You see an adult lie; you think it's okay to lie. They scold you for lying and tell you never to lie again, because it's wrong. Then they go and lie again.

You see an adult drink alcohol; you think it's okay to drink alcohol. You go to pick up their can, and they slap your hand and say "NO!", saying its wrong to drink. But every time you open the refrigerator, you see a six pack that magically disappears day-by-day. We call it 'magic' because there's no way an adult would go against his own word and drink, right?

Children are taught to love one another and be kind, but children witness the fights between their parents--- the cursing, the violence, the tears, the badmouthing of relatives.

Children are taught not to kill, but they can't reconcile that with the shotgun sitting in the back of the closet... heck, sometimes sitting next to or on top of the dresser in plain view.

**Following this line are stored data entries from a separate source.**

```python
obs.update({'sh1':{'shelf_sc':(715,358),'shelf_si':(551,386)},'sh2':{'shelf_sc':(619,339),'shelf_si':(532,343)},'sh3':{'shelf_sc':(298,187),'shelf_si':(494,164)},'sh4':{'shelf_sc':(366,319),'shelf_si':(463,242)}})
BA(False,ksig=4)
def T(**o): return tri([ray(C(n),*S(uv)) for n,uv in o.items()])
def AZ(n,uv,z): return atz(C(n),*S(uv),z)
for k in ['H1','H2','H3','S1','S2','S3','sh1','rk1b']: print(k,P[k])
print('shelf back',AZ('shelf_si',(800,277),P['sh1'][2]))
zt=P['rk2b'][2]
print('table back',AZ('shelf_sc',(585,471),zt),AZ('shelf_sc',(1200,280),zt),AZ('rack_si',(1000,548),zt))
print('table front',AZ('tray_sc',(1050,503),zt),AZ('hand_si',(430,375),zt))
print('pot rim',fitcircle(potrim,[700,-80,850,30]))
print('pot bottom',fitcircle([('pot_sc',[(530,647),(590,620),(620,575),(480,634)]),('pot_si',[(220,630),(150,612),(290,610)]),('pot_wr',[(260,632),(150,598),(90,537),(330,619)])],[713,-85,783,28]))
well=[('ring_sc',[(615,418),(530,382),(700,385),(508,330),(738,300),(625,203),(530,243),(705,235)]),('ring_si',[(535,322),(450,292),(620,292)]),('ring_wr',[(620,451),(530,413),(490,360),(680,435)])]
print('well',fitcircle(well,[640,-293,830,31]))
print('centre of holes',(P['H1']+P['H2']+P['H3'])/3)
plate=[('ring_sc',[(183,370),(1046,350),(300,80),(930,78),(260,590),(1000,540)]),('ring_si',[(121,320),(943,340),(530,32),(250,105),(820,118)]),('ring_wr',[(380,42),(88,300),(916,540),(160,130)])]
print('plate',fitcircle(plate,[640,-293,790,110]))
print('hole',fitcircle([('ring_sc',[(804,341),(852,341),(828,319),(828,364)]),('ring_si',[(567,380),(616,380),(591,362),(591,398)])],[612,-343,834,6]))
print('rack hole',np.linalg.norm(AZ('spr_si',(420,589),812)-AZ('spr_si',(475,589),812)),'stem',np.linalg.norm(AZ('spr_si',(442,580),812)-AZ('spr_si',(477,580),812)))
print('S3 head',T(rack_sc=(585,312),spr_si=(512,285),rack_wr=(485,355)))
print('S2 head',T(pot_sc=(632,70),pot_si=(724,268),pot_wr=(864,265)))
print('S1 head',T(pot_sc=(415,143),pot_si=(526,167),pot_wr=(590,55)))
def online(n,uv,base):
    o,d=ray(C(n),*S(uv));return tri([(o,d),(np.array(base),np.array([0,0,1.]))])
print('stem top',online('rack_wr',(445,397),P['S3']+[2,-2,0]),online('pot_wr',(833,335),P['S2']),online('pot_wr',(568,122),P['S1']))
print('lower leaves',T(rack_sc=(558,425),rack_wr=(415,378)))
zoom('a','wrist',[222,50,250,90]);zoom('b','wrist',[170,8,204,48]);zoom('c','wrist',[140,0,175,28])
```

So as a child grows, while he may "know" right from wrong, he only knows that they exist; he doesn't understand that he is bound to abide by them. Poor child... He's only doing what's natural, because this is what he was really taught: that standards exist in word only, and that it's natural for them to be broken.

Yeah... when I talked to that kid inside me, it kinda touched me. I see now, even more clearly... See, this is the reason why I never forced my standards on my teenaged pupils in Sunday School; I know their parents. Hypocrisy in parents negates authority in the household. Authority in the household validates authority outside the household. It can't work [effectively] in reverse.

It's not so complicated to understand why young adults do so much wrong nowadays without a second thought. You parents get bewildered and say, "I thought I taught them better than that!" Eh, you did; the problem is, you didn't demonstrate that you believed your own hype. To them, an adult is someone who talks alot of yang and doesn't follow through on it. Above anything else, that's what they learned from you. And thusly, they became what you always were in front of them. A hypocrite.

And yes, a child reaches an age where he learns to think for himself/herself and make his or her own decisions. But--- you genius you--- unless someone intercedes in that child's life and gives that child something better to aspire to, what do you think they're going to pattern themselves after? That's right... the hypocrites. See, you assume too much of people: only in the mind of God are right and wrong clear and concrete; in the mind of man, right and wrong are relative. And a misguided child indefinitely becomes an unknowing victim of his own miseducation.

Starting on the wrong foot is much more than we give it credit for; we never mention that life is a race, and that a bad start warps the duration of that race. Such is the harm done to a child through the hypocrisy of parents.